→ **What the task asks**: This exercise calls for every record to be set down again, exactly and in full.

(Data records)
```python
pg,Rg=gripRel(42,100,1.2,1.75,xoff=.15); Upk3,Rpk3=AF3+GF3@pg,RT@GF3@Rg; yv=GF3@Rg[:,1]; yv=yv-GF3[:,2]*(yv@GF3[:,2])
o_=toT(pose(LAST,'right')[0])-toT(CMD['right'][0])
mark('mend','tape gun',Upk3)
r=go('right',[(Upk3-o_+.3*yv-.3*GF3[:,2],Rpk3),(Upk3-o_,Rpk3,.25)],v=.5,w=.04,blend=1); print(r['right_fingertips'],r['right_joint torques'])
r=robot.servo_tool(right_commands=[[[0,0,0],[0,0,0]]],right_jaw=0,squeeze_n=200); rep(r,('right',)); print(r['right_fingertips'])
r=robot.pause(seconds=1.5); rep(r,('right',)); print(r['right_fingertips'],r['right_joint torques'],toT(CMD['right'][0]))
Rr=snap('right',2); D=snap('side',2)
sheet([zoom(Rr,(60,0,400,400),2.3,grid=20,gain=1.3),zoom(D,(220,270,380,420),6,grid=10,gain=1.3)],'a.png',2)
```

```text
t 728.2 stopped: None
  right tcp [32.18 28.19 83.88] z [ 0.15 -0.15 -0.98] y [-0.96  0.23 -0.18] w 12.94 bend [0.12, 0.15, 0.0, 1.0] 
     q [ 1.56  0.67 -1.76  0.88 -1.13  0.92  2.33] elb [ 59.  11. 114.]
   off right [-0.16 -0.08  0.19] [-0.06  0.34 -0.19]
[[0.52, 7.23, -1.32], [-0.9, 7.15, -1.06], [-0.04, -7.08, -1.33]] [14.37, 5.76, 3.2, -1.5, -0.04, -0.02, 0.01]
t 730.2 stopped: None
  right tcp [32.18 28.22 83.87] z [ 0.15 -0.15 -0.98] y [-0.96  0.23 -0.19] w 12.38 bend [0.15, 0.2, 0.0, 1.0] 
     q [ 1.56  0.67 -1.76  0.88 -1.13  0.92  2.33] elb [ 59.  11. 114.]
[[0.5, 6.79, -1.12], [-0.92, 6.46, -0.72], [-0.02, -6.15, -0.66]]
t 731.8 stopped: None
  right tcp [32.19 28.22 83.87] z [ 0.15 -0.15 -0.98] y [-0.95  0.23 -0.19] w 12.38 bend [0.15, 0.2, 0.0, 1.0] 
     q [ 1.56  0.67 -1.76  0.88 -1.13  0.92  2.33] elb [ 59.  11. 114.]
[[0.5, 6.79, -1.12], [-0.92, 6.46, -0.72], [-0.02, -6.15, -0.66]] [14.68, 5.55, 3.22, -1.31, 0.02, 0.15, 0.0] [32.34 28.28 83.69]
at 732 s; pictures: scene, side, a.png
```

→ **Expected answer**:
```python
pg,Rg=gripRel(42,100,1.2,1.75,xoff=.15); Upk3,Rpk3=AF3+GF3@pg,RT@GF3@Rg; yv=GF3@Rg[:,1]; yv=yv-GF3[:,2]*(yv@GF3[:,2])
o_=toT(pose(LAST,'right')[0])-toT(CMD['right'][0])
mark('mend','tape gun',Upk3)
r=go('right',[(Upk3-o_+.3*yv-.3*GF3[:,2],Rpk3),(Upk3-o_,Rpk3,.25)],v=.5,w=.04,blend=1); print(r['right_fingertips'],r['right_joint torques'])
r=robot.servo_tool(right_commands=[[[0,0,0],[0,0,0]]],right_jaw=0,squeeze_n=200); rep(r,('right',)); print(r['right_fingertips'])
r=robot.pause(seconds=1.5); rep(r,('right',)); print(r['right_fingertips'],r['right_joint torques'],toT(CMD['right'][0]))
Rr=snap('right',2); D=snap('side',2)
sheet([zoom(Rr,(60,0,400,400),2.3,grid=20,gain=1.3),zoom(D,(220,270,380,420),6,grid=10,gain=1.3)],'a.png',2)
```

```text
t 728.2 stopped: None
  right tcp [32.18 28.19 83.88] z [ 0.15 -0.15 -0.98] y [-0.96  0.23 -0.18] w 12.94 bend [0.12, 0.15, 0.0, 1.0] 
     q [ 1.56  0.67 -1.76  0.88 -1.13  0.92  2.33] elb [ 59.  11. 114.]
   off right [-0.16 -0.08  0.19] [-0.06  0.34 -0.19]
[[0.52, 7.23, -1.32], [-0.9, 7.15, -1.06], [-0.04, -7.08, -1.33]] [14.37, 5.76, 3.2, -1.5, -0.04, -0.02, 0.01]
t 730.2 stopped: None
  right tcp [32.18 28.22 83.87] z [ 0.15 -0.15 -0.98] y [-0.96  0.23 -0.19] w 12.38 bend [0.15, 0.2, 0.0, 1.0] 
     q [ 1.56  0.67 -1.76  0.88 -1.13  0.92  2.33] elb [ 59.  11. 114.]
[[0.5, 6.79, -1.12], [-0.92, 6.46, -0.72], [-0.02, -6.15, -0.66]]
t 731.8 stopped: None
  right tcp [32.19 28.22 83.87] z [ 0.15 -0.15 -0.98] y [-0.95  0.23 -0.19] w 12.38 bend [0.15, 0.2, 0.0, 1.0] 
     q [ 1.56  0.67 -1.76  0.88 -1.13  0.92  2.33] elb [ 59.  11. 114.]
[[0.5, 6.79, -1.12], [-0.92, 6.46, -0.72], [-0.02, -6.15, -0.66]] [14.68, 5.55, 3.22, -1.31, 0.02, 0.15, 0.0] [32.34 28.28 83.69]
at 732 s; pictures: scene, side, a.png
```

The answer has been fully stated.